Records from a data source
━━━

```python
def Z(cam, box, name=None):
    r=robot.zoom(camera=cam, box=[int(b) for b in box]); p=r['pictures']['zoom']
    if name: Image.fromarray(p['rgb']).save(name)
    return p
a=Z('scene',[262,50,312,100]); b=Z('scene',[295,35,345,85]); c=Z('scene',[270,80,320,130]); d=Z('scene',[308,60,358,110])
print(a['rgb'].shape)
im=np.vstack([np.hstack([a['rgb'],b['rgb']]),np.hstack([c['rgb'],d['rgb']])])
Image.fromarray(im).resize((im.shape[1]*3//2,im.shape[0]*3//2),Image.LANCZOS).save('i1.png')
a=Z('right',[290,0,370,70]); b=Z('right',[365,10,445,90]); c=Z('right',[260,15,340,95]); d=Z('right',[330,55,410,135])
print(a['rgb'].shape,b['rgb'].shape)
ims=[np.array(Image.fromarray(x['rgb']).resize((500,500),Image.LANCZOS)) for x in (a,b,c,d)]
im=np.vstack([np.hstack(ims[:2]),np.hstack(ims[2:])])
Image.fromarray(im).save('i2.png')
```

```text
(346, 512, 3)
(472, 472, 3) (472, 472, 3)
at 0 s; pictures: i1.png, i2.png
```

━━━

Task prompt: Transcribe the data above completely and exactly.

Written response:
```python
def Z(cam, box, name=None):
    r=robot.zoom(camera=cam, box=[int(b) for b in box]); p=r['pictures']['zoom']
    if name: Image.fromarray(p['rgb']).save(name)
    return p
a=Z('scene',[262,50,312,100]); b=Z('scene',[295,35,345,85]); c=Z('scene',[270,80,320,130]); d=Z('scene',[308,60,358,110])
print(a['rgb'].shape)
im=np.vstack([np.hstack([a['rgb'],b['rgb']]),np.hstack([c['rgb'],d['rgb']])])
Image.fromarray(im).resize((im.shape[1]*3//2,im.shape[0]*3//2),Image.LANCZOS).save('i1.png')
a=Z('right',[290,0,370,70]); b=Z('right',[365,10,445,90]); c=Z('right',[260,15,340,95]); d=Z('right',[330,55,410,135])
print(a['rgb'].shape,b['rgb'].shape)
ims=[np.array(Image.fromarray(x['rgb']).resize((500,500),Image.LANCZOS)) for x in (a,b,c,d)]
im=np.vstack([np.hstack(ims[:2]),np.hstack(ims[2:])])
Image.fromarray(im).save('i2.png')
```

```text
(346, 512, 3)
(472, 472, 3) (472, 472, 3)
at 0 s; pictures: i1.png, i2.png
```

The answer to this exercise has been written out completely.